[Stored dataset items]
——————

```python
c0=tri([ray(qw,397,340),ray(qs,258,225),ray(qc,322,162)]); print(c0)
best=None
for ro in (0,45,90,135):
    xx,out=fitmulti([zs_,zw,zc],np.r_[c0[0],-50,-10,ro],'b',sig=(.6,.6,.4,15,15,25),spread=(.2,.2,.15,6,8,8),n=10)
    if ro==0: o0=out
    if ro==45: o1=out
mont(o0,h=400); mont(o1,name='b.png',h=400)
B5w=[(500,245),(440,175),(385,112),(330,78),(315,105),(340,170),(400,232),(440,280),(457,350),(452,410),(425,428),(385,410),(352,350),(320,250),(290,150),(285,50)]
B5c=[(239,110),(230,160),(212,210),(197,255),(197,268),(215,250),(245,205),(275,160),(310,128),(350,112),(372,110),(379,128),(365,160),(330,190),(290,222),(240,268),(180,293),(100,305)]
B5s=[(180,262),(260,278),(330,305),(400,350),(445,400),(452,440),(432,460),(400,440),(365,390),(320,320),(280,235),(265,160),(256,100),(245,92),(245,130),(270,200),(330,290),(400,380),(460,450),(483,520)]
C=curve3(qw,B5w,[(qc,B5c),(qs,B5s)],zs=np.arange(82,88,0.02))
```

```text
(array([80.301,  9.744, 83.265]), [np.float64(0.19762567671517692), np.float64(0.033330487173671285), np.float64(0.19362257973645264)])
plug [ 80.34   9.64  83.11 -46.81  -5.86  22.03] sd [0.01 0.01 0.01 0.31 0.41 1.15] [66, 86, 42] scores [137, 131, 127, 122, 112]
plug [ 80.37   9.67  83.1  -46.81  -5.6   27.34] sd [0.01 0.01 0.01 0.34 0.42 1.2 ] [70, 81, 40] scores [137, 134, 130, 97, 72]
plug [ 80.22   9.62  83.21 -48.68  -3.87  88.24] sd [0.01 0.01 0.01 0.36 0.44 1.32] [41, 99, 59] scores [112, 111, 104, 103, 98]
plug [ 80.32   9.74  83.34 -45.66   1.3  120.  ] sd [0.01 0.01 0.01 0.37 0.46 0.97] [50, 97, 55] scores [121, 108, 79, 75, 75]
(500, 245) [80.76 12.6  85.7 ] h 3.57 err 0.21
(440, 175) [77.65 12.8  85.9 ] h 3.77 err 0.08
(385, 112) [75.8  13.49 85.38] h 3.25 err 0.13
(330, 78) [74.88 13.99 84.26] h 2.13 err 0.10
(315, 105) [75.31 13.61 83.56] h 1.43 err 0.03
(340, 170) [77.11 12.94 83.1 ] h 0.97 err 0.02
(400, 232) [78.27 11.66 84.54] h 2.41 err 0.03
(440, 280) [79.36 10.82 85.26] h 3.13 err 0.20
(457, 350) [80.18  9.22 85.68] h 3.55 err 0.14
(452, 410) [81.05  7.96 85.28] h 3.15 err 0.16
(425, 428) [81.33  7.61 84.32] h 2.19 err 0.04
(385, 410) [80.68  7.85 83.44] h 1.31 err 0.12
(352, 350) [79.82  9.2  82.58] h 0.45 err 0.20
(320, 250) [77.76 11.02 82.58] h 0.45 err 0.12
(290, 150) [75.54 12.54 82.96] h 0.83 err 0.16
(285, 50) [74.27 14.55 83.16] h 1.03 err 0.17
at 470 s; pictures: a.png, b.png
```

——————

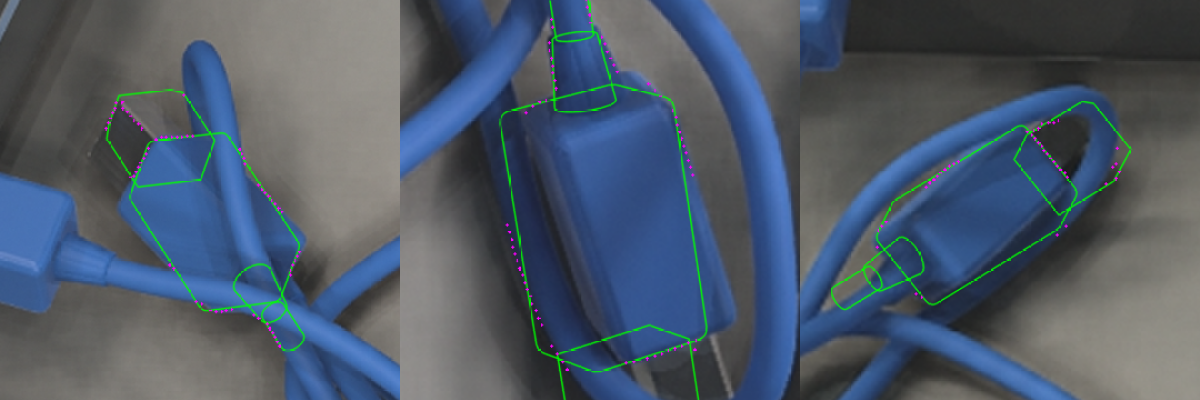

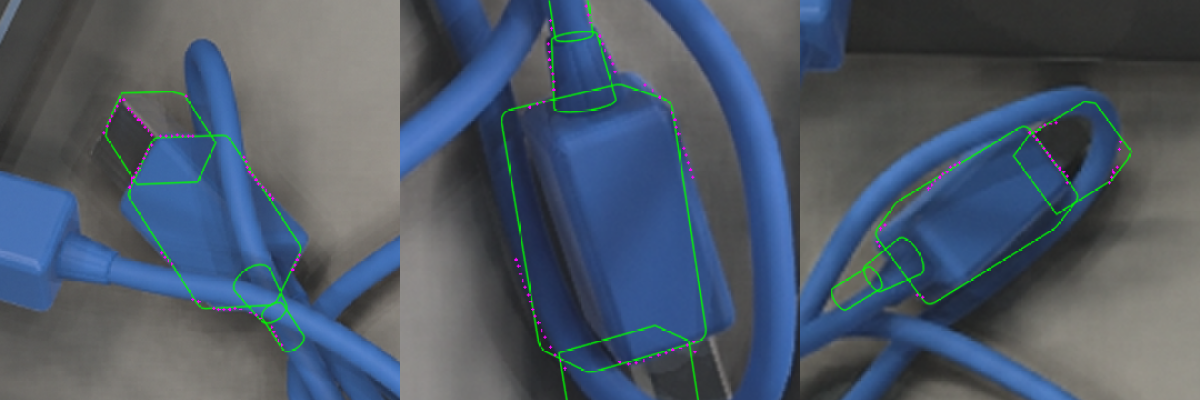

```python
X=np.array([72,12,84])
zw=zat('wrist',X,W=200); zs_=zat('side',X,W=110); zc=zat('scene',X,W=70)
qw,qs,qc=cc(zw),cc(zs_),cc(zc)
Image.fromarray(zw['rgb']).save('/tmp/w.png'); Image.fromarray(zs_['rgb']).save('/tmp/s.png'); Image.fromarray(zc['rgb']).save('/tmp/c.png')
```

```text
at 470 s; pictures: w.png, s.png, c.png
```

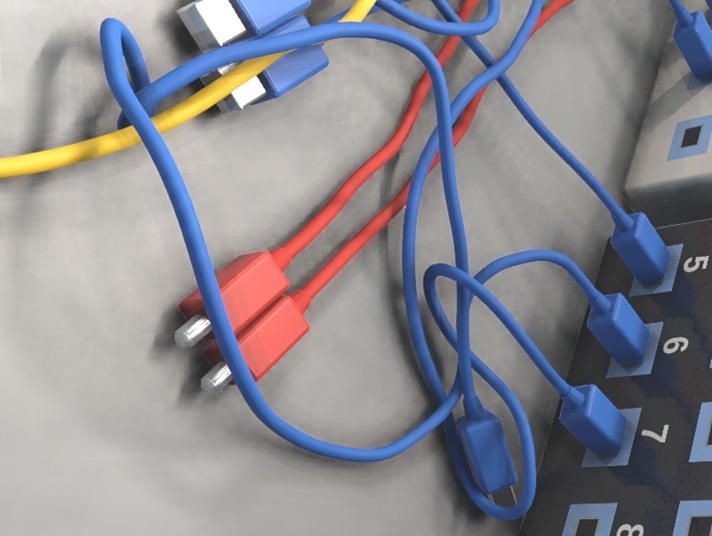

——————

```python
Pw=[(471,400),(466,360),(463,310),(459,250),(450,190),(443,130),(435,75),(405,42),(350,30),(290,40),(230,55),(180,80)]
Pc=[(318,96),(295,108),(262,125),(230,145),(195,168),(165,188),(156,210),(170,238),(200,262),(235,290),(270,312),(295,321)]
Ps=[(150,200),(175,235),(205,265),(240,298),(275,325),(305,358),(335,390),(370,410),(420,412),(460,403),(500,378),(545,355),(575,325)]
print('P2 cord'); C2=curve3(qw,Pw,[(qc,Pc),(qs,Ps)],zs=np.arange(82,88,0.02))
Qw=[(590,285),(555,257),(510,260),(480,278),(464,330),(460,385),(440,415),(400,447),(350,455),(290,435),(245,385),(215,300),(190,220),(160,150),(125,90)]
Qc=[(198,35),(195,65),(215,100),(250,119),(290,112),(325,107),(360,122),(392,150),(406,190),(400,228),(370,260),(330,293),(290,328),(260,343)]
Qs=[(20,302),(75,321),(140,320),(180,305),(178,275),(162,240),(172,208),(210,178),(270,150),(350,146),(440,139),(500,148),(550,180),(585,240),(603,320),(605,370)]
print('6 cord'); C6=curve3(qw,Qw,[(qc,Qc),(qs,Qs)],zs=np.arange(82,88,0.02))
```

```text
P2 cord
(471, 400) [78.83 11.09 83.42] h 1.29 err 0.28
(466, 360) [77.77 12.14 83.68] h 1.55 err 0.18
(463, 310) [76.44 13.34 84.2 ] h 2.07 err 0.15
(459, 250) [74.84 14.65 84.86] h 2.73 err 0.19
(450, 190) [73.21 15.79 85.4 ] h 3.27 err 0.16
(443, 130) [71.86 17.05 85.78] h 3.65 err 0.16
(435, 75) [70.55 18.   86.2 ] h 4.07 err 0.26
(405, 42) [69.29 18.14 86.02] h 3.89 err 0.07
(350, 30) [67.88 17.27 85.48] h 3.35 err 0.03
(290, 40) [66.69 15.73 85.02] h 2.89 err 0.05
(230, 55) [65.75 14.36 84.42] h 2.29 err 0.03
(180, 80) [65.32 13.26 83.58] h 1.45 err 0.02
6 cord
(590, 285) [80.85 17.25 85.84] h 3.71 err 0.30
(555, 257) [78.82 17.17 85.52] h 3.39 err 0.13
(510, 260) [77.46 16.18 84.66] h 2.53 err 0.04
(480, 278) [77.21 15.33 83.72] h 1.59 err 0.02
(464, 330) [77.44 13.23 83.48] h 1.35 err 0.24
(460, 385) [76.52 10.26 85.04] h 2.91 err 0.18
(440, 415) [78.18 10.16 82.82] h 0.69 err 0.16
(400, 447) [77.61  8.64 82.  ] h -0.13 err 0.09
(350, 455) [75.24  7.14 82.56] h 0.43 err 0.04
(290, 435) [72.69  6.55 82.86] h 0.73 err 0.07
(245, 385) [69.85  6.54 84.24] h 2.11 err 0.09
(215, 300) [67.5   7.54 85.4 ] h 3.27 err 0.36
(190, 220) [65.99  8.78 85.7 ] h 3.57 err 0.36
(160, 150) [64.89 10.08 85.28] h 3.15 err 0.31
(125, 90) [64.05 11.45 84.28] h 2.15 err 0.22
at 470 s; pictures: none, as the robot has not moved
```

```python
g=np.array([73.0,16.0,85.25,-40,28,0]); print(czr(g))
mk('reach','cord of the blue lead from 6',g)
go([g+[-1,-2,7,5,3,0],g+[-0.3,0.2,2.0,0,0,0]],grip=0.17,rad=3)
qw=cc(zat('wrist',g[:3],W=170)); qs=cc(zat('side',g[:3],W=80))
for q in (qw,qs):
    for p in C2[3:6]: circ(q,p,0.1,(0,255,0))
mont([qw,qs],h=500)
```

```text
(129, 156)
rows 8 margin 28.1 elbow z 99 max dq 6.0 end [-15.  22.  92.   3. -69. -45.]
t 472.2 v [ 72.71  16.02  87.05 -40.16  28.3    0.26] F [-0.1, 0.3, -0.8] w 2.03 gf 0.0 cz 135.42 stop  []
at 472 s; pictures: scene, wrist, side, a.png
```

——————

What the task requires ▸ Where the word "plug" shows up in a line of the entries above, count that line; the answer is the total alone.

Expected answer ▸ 4